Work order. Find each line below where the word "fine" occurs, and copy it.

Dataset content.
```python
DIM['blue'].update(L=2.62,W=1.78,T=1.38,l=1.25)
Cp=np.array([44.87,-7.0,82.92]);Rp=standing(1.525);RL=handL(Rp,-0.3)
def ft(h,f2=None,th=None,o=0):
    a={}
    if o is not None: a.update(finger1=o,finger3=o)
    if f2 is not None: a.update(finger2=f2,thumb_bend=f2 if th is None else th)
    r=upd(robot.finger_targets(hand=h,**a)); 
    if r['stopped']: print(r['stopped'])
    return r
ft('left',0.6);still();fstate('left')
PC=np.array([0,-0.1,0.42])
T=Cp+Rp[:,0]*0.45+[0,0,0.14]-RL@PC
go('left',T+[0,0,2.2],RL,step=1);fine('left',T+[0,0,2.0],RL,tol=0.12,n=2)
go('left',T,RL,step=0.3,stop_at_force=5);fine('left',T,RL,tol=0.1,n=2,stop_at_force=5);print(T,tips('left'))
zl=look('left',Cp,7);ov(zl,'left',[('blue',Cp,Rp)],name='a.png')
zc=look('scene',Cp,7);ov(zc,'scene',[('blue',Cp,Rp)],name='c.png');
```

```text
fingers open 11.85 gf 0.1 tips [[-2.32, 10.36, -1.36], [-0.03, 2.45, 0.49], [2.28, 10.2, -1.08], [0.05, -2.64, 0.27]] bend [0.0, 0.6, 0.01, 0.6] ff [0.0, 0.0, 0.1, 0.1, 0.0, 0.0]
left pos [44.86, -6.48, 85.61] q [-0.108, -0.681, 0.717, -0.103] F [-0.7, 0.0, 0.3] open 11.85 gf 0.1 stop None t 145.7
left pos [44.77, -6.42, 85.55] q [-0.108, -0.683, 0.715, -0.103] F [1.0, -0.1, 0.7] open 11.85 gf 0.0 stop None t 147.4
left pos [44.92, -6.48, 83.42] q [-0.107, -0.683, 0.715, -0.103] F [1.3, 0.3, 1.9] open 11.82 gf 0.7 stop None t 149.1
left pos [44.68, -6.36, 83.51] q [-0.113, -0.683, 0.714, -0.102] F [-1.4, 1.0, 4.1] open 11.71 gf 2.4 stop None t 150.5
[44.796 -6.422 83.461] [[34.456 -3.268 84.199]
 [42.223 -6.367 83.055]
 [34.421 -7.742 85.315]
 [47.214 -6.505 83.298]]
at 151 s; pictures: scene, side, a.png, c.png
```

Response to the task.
go('left',T+[0,0,2.2],RL,step=1);fine('left',T+[0,0,2.0],RL,tol=0.12,n=2)
go('left',T,RL,step=0.3,stop_at_force=5);fine('left',T,RL,tol=0.1,n=2,stop_at_force=5);print(T,tips('left'))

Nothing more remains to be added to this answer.